Overall, the paper provides a simple yet effective method for temporal credit assignment problem, which is a crucial problem in the RL community. I believe that IRCR can be a simple and strong baseline for researchers and RL practitioners working on this problem.

__ Weaknesses__: While the experimental results are promising in the episodic Mujoco tasks, it is unclear whether IRCR works in a more complicated setting (e.g., hard exploration games in Atari, sparse reward tasks, robotic arm pick-and-place tasks, etc). Specifically, in the Mujoco tasks considered in the paper, the episodic reward can be obtained by performing simple, repetitive patterns (i.e., keep going forward). But often, the solution to an environment may involve action sequences that are hardly overlapped or repetitive (e.g., a robotic agent that needs to pick up a block and place it in a specified location, a maze-exploring agent that needs to pick up a key to open the exit). In such cases, the algorithm needs to correctly associate the non-repetitive events with the final return to solve the problem. I wonder if IRCR works in such cases as well.
It would be nice if the authors can answer the following questions, which can allow people to understand and assess the proposed approach better:
- I am impressed with how IRCR can work so well even with Monte-Carlo sampling, especially when combining it with SAC and TD3 in which replay buffers are involved. My intuition is that, as the replay buffer contains trajectory returns collected by outdated policies, the MC estimates of the guidance reward should be pretty unstable. So how did it work so well in practice?
- Figure 3: why use only SAC? How about the results for TD3 and TD3 (IRCR)
- Section 4.2: Why use a multi-agent setting? From my understanding, the formula is for temporal credit assignment. The motivation for testing it in a multi-agent setting is not clear to me. Are you trying to show that IRCR is also applicable for multi-agent credit assignment problem? What is the modification required to fit IRCR into this setting?
- How does IRCR work in hard exploration games in Atari (defined in [1])?
[1] “Unifying Count-Based Exploration and Intrinsic Motivation (NeurIPS 2016)”, Bellemare et al.

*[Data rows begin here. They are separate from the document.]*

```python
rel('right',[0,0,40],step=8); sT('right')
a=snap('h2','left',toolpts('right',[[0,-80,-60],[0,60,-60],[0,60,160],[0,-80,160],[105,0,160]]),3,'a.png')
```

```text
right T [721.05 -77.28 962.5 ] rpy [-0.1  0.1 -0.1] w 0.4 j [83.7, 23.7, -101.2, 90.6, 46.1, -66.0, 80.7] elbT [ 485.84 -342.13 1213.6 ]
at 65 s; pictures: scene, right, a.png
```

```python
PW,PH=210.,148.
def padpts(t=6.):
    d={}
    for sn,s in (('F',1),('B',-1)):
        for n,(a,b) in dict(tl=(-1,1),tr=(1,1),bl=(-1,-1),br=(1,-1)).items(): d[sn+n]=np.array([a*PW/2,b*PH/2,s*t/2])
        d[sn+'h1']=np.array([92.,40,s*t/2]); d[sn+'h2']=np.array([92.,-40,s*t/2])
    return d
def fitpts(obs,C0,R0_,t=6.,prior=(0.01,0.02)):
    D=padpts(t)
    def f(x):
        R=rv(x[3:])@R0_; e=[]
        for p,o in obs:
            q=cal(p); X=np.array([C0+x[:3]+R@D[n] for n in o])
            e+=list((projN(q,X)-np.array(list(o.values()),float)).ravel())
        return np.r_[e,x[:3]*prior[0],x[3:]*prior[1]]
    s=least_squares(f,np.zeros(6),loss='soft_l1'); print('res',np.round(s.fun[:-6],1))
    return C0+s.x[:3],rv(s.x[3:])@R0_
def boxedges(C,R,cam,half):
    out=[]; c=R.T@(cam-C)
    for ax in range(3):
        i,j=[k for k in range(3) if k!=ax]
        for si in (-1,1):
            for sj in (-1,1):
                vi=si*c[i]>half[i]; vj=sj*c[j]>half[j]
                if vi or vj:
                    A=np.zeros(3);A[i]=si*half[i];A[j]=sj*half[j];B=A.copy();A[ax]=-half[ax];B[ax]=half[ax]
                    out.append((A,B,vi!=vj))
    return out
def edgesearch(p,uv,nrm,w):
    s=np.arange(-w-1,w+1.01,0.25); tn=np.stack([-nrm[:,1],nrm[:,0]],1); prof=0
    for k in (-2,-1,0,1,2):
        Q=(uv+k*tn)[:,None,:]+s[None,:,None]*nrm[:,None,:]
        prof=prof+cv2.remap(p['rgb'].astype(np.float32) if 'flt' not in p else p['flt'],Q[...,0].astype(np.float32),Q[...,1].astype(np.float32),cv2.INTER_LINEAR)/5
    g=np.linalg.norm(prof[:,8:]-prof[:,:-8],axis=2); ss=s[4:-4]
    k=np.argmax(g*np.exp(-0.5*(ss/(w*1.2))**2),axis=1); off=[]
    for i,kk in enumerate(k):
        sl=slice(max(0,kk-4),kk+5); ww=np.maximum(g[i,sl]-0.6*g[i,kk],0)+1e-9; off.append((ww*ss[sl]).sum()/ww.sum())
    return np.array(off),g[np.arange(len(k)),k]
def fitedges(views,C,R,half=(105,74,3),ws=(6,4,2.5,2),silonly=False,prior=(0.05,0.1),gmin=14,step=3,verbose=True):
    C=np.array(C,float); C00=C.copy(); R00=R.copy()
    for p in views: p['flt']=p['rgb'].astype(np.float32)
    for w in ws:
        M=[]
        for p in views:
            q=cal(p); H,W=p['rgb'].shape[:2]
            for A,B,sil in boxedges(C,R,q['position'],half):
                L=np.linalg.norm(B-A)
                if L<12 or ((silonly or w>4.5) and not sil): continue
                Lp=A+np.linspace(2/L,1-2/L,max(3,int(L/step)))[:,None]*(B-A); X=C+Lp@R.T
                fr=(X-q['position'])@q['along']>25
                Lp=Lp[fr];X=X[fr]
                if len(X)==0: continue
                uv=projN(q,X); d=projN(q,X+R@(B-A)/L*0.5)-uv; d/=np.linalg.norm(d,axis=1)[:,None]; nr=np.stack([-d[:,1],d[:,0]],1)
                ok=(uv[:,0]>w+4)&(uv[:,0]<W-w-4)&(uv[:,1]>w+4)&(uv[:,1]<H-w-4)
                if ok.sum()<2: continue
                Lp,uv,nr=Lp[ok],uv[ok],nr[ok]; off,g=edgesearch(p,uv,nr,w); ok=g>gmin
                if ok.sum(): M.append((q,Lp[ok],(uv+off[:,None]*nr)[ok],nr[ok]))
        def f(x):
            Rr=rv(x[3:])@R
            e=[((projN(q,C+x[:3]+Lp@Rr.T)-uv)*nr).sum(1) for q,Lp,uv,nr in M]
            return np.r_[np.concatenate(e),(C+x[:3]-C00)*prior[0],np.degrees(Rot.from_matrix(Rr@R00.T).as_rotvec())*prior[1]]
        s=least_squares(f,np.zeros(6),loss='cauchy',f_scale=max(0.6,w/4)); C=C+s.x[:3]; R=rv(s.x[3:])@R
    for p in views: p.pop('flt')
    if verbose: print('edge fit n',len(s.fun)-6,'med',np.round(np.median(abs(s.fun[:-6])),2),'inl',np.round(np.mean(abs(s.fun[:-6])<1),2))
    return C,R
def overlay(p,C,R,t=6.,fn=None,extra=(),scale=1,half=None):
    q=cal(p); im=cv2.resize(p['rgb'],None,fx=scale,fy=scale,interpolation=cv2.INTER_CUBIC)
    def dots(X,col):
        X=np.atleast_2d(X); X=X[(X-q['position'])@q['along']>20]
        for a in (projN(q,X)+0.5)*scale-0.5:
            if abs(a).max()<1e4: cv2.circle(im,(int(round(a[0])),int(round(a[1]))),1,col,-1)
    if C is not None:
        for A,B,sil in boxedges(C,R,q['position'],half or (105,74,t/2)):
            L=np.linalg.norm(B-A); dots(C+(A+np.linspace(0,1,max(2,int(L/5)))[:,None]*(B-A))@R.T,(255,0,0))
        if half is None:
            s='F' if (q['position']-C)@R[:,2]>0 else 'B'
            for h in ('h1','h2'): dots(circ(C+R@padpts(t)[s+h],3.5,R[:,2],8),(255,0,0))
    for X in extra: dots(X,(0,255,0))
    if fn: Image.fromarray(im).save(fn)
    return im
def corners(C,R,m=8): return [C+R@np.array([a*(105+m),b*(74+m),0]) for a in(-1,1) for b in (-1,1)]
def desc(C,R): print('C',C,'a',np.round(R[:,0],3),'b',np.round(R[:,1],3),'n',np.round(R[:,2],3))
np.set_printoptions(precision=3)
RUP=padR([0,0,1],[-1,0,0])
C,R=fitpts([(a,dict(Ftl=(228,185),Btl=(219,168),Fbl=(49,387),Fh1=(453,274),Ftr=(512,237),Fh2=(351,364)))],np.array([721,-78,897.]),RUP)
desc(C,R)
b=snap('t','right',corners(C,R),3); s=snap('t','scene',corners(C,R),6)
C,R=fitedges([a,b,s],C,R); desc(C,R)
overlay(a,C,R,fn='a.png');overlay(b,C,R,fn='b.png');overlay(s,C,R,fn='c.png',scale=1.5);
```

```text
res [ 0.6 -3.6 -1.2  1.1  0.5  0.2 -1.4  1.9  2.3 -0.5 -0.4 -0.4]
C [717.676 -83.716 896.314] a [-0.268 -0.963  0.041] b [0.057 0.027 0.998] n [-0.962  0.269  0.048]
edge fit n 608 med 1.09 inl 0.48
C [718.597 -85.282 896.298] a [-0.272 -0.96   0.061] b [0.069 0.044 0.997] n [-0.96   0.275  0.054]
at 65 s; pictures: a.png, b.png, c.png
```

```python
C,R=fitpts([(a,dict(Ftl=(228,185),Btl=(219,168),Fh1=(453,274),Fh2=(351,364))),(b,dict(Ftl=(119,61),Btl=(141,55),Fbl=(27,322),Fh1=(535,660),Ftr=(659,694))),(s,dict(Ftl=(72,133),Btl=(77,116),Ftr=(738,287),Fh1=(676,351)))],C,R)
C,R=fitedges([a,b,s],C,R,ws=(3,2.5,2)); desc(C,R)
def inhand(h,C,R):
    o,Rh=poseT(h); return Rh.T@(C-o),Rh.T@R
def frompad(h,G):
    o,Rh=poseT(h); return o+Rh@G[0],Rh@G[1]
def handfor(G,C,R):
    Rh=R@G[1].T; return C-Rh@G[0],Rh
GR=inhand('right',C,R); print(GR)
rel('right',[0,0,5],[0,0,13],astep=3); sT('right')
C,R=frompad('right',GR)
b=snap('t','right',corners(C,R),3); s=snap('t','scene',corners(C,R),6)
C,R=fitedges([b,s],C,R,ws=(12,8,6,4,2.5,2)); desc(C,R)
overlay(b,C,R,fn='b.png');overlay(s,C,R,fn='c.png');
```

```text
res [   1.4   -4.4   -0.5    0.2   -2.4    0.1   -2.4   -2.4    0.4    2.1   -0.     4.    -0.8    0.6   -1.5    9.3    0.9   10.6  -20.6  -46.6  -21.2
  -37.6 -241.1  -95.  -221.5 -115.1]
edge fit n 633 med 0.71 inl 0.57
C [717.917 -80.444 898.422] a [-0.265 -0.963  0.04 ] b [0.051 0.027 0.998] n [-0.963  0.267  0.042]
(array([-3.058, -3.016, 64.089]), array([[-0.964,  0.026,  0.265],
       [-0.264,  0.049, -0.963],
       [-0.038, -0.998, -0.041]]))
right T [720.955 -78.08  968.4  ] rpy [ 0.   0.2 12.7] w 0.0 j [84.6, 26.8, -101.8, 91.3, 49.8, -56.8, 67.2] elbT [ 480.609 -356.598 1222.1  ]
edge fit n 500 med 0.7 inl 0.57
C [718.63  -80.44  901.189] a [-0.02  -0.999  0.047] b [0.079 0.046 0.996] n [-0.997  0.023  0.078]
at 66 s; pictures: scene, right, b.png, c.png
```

__ Correctness__: The proposed approach and claims seem correct to me, and the empirical results seem to support their claims. The experiment results are also obtained from using multiple (5) seeds so the results look convincing to me.

__ Clarity__: The paper is well-written and easy to follow.

__ Relation to Prior Work__: Related works are properly discussed and presented.

__ Reproducibility__: Yes

__ Additional Feedback__: It would be nice if the authors can answer the questions raised above. The overall score may change depending on the answers.